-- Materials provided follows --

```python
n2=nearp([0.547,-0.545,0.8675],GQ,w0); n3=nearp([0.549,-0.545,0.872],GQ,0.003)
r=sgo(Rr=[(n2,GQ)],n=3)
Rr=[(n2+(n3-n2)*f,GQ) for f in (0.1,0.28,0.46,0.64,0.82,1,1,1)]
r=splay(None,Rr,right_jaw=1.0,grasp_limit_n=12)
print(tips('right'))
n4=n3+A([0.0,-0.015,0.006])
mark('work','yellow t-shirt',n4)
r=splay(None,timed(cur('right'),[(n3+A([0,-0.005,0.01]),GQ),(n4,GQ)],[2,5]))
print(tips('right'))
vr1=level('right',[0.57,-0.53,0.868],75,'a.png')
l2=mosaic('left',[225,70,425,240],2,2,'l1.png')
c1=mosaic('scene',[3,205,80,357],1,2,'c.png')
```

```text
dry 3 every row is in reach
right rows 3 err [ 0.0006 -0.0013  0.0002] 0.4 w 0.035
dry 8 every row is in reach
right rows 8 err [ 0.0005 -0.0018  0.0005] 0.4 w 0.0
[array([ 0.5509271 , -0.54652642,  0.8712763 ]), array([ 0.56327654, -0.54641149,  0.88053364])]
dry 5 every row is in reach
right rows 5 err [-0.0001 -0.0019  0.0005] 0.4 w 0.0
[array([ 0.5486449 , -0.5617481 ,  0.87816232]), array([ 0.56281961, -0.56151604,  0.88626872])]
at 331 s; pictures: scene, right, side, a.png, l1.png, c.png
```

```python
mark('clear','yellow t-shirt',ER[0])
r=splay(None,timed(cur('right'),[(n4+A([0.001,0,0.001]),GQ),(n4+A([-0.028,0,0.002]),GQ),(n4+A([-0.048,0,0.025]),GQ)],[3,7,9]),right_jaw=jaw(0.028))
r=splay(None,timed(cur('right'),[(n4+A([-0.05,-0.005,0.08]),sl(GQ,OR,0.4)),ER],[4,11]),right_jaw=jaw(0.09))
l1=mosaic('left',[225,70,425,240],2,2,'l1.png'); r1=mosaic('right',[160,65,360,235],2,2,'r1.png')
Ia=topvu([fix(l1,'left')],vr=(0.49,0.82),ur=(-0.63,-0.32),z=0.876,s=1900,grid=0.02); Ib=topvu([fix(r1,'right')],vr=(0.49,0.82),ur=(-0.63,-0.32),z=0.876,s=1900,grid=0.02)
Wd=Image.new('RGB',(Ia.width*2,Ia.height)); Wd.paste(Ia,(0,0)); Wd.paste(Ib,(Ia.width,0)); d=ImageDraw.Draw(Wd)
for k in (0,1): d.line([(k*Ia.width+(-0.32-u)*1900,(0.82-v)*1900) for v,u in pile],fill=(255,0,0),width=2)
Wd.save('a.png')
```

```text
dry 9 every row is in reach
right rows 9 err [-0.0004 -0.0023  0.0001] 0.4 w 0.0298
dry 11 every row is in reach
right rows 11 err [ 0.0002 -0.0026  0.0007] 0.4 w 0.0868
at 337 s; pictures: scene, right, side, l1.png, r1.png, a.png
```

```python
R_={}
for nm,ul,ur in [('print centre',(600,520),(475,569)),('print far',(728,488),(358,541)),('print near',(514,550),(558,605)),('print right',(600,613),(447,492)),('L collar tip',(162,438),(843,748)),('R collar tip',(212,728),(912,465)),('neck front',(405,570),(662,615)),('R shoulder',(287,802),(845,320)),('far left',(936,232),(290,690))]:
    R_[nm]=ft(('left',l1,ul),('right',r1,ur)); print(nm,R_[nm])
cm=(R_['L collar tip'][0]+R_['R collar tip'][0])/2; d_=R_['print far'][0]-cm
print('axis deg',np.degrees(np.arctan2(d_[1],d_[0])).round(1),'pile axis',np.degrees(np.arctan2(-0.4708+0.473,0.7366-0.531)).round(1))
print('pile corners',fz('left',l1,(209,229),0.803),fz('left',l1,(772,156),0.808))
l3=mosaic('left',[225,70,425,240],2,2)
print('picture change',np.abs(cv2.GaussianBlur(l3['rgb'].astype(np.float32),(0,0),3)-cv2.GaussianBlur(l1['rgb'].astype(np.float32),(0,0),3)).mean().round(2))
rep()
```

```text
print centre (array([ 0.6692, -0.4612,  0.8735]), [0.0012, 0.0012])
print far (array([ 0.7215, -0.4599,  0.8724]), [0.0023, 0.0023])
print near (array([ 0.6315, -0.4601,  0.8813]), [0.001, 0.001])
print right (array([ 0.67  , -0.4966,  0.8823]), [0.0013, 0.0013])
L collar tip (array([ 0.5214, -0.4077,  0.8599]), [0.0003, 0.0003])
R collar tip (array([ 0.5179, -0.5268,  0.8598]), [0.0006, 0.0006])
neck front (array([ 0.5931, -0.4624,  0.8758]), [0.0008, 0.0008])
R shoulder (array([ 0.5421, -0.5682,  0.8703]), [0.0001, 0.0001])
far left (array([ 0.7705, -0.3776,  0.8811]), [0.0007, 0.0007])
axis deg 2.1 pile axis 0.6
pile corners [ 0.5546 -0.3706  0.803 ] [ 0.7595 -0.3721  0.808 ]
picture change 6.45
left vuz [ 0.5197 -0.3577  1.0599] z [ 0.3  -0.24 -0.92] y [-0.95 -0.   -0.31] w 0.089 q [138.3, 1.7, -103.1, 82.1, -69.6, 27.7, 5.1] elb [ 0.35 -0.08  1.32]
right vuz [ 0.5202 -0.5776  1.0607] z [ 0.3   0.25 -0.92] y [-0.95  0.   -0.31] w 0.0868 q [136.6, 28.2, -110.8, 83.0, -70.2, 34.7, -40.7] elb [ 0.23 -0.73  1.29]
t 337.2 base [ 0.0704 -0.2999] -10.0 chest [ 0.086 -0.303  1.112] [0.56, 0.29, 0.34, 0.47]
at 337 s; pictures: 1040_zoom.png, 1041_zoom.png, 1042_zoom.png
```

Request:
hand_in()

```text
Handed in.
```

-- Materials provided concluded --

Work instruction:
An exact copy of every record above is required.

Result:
```python
n2=nearp([0.547,-0.545,0.8675],GQ,w0); n3=nearp([0.549,-0.545,0.872],GQ,0.003)
r=sgo(Rr=[(n2,GQ)],n=3)
Rr=[(n2+(n3-n2)*f,GQ) for f in (0.1,0.28,0.46,0.64,0.82,1,1,1)]
r=splay(None,Rr,right_jaw=1.0,grasp_limit_n=12)
print(tips('right'))
n4=n3+A([0.0,-0.015,0.006])
mark('work','yellow t-shirt',n4)
r=splay(None,timed(cur('right'),[(n3+A([0,-0.005,0.01]),GQ),(n4,GQ)],[2,5]))
print(tips('right'))
vr1=level('right',[0.57,-0.53,0.868],75,'a.png')
l2=mosaic('left',[225,70,425,240],2,2,'l1.png')
c1=mosaic('scene',[3,205,80,357],1,2,'c.png')
```

```text
dry 3 every row is in reach
right rows 3 err [ 0.0006 -0.0013  0.0002] 0.4 w 0.035
dry 8 every row is in reach
right rows 8 err [ 0.0005 -0.0018  0.0005] 0.4 w 0.0
[array([ 0.5509271 , -0.54652642,  0.8712763 ]), array([ 0.56327654, -0.54641149,  0.88053364])]
dry 5 every row is in reach
right rows 5 err [-0.0001 -0.0019  0.0005] 0.4 w 0.0
[array([ 0.5486449 , -0.5617481 ,  0.87816232]), array([ 0.56281961, -0.56151604,  0.88626872])]
at 331 s; pictures: scene, right, side, a.png, l1.png, c.png
```

```python
mark('clear','yellow t-shirt',ER[0])
r=splay(None,timed(cur('right'),[(n4+A([0.001,0,0.001]),GQ),(n4+A([-0.028,0,0.002]),GQ),(n4+A([-0.048,0,0.025]),GQ)],[3,7,9]),right_jaw=jaw(0.028))
r=splay(None,timed(cur('right'),[(n4+A([-0.05,-0.005,0.08]),sl(GQ,OR,0.4)),ER],[4,11]),right_jaw=jaw(0.09))
l1=mosaic('left',[225,70,425,240],2,2,'l1.png'); r1=mosaic('right',[160,65,360,235],2,2,'r1.png')
Ia=topvu([fix(l1,'left')],vr=(0.49,0.82),ur=(-0.63,-0.32),z=0.876,s=1900,grid=0.02); Ib=topvu([fix(r1,'right')],vr=(0.49,0.82),ur=(-0.63,-0.32),z=0.876,s=1900,grid=0.02)
Wd=Image.new('RGB',(Ia.width*2,Ia.height)); Wd.paste(Ia,(0,0)); Wd.paste(Ib,(Ia.width,0)); d=ImageDraw.Draw(Wd)
for k in (0,1): d.line([(k*Ia.width+(-0.32-u)*1900,(0.82-v)*1900) for v,u in pile],fill=(255,0,0),width=2)
Wd.save('a.png')
```

```text
dry 9 every row is in reach
right rows 9 err [-0.0004 -0.0023  0.0001] 0.4 w 0.0298
dry 11 every row is in reach
right rows 11 err [ 0.0002 -0.0026  0.0007] 0.4 w 0.0868
at 337 s; pictures: scene, right, side, l1.png, r1.png, a.png
```

```python
R_={}
for nm,ul,ur in [('print centre',(600,520),(475,569)),('print far',(728,488),(358,541)),('print near',(514,550),(558,605)),('print right',(600,613),(447,492)),('L collar tip',(162,438),(843,748)),('R collar tip',(212,728),(912,465)),('neck front',(405,570),(662,615)),('R shoulder',(287,802),(845,320)),('far left',(936,232),(290,690))]:
    R_[nm]=ft(('left',l1,ul),('right',r1,ur)); print(nm,R_[nm])
cm=(R_['L collar tip'][0]+R_['R collar tip'][0])/2; d_=R_['print far'][0]-cm
print('axis deg',np.degrees(np.arctan2(d_[1],d_[0])).round(1),'pile axis',np.degrees(np.arctan2(-0.4708+0.473,0.7366-0.531)).round(1))
print('pile corners',fz('left',l1,(209,229),0.803),fz('left',l1,(772,156),0.808))
l3=mosaic('left',[225,70,425,240],2,2)
print('picture change',np.abs(cv2.GaussianBlur(l3['rgb'].astype(np.float32),(0,0),3)-cv2.GaussianBlur(l1['rgb'].astype(np.float32),(0,0),3)).mean().round(2))
rep()
```

```text
print centre (array([ 0.6692, -0.4612,  0.8735]), [0.0012, 0.0012])
print far (array([ 0.7215, -0.4599,  0.8724]), [0.0023, 0.0023])
print near (array([ 0.6315, -0.4601,  0.8813]), [0.001, 0.001])
print right (array([ 0.67  , -0.4966,  0.8823]), [0.0013, 0.0013])
L collar tip (array([ 0.5214, -0.4077,  0.8599]), [0.0003, 0.0003])
R collar tip (array([ 0.5179, -0.5268,  0.8598]), [0.0006, 0.0006])
neck front (array([ 0.5931, -0.4624,  0.8758]), [0.0008, 0.0008])
R shoulder (array([ 0.5421, -0.5682,  0.8703]), [0.0001, 0.0001])
far left (array([ 0.7705, -0.3776,  0.8811]), [0.0007, 0.0007])
axis deg 2.1 pile axis 0.6
pile corners [ 0.5546 -0.3706  0.803 ] [ 0.7595 -0.3721  0.808 ]
picture change 6.45
left vuz [ 0.5197 -0.3577  1.0599] z [ 0.3  -0.24 -0.92] y [-0.95 -0.   -0.31] w 0.089 q [138.3, 1.7, -103.1, 82.1, -69.6, 27.7, 5.1] elb [ 0.35 -0.08  1.32]
right vuz [ 0.5202 -0.5776  1.0607] z [ 0.3   0.25 -0.92] y [-0.95  0.   -0.31] w 0.0868 q [136.6, 28.2, -110.8, 83.0, -70.2, 34.7, -40.7] elb [ 0.23 -0.73  1.29]
t 337.2 base [ 0.0704 -0.2999] -10.0 chest [ 0.086 -0.303  1.112] [0.56, 0.29, 0.34, 0.47]
at 337 s; pictures: 1040_zoom.png, 1041_zoom.png, 1042_zoom.png
```

Request:
hand_in()

```text
Handed in.
```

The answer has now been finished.